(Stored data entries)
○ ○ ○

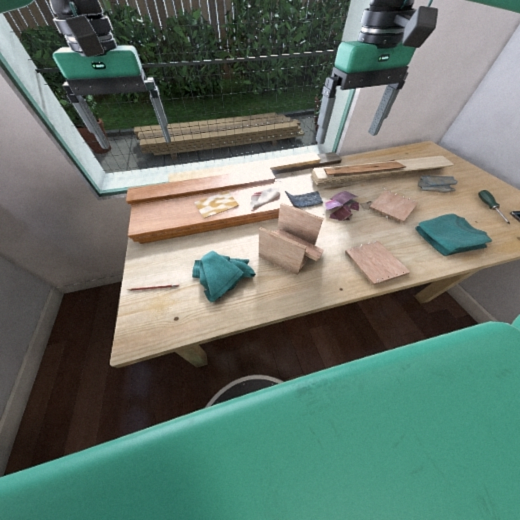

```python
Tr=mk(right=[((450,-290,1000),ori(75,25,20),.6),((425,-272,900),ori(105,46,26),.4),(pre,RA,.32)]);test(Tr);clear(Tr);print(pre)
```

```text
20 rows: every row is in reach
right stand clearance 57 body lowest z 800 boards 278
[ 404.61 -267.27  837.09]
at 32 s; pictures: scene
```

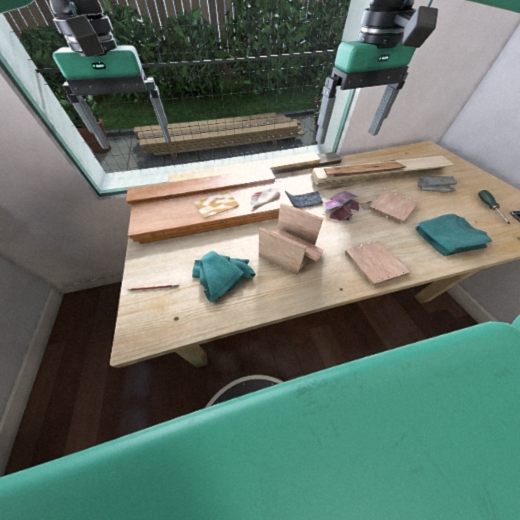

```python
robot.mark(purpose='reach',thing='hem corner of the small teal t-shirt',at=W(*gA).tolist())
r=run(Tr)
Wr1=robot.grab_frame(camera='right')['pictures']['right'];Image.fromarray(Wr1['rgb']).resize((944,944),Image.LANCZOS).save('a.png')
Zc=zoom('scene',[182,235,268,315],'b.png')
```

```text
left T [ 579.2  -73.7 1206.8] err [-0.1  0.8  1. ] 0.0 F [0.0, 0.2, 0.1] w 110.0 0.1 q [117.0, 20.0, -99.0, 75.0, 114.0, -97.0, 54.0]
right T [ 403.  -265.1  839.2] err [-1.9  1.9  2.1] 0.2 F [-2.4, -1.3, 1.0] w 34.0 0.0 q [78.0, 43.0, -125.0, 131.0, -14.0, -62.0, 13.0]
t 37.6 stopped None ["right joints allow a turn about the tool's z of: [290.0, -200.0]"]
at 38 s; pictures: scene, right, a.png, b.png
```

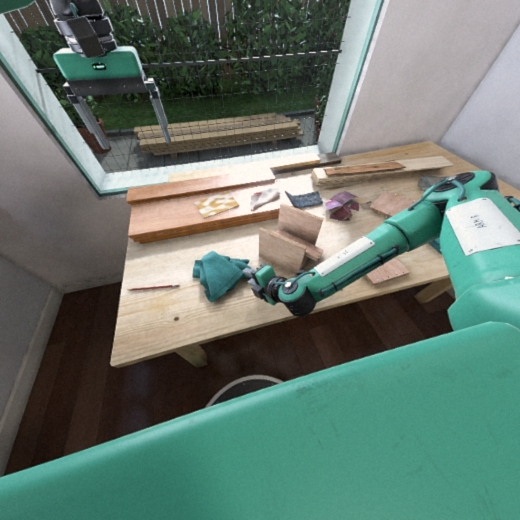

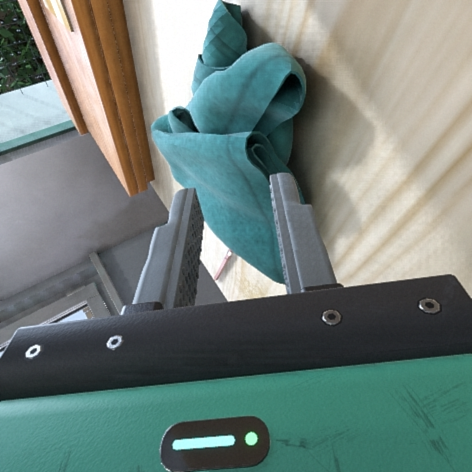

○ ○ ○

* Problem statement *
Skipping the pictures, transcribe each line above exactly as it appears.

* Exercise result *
```python
Tr=mk(right=[((450,-290,1000),ori(75,25,20),.6),((425,-272,900),ori(105,46,26),.4),(pre,RA,.32)]);test(Tr);clear(Tr);print(pre)
```

```text
20 rows: every row is in reach
right stand clearance 57 body lowest z 800 boards 278
[ 404.61 -267.27  837.09]
at 32 s; pictures: scene
```


```python
robot.mark(purpose='reach',thing='hem corner of the small teal t-shirt',at=W(*gA).tolist())
r=run(Tr)
Wr1=robot.grab_frame(camera='right')['pictures']['right'];Image.fromarray(Wr1['rgb']).resize((944,944),Image.LANCZOS).save('a.png')
Zc=zoom('scene',[182,235,268,315],'b.png')
```

```text
left T [ 579.2  -73.7 1206.8] err [-0.1  0.8  1. ] 0.0 F [0.0, 0.2, 0.1] w 110.0 0.1 q [117.0, 20.0, -99.0, 75.0, 114.0, -97.0, 54.0]
right T [ 403.  -265.1  839.2] err [-1.9  1.9  2.1] 0.2 F [-2.4, -1.3, 1.0] w 34.0 0.0 q [78.0, 43.0, -125.0, 131.0, -14.0, -62.0, 13.0]
t 37.6 stopped None ["right joints allow a turn about the tool's z of: [290.0, -200.0]"]
at 38 s; pictures: scene, right, a.png, b.png
```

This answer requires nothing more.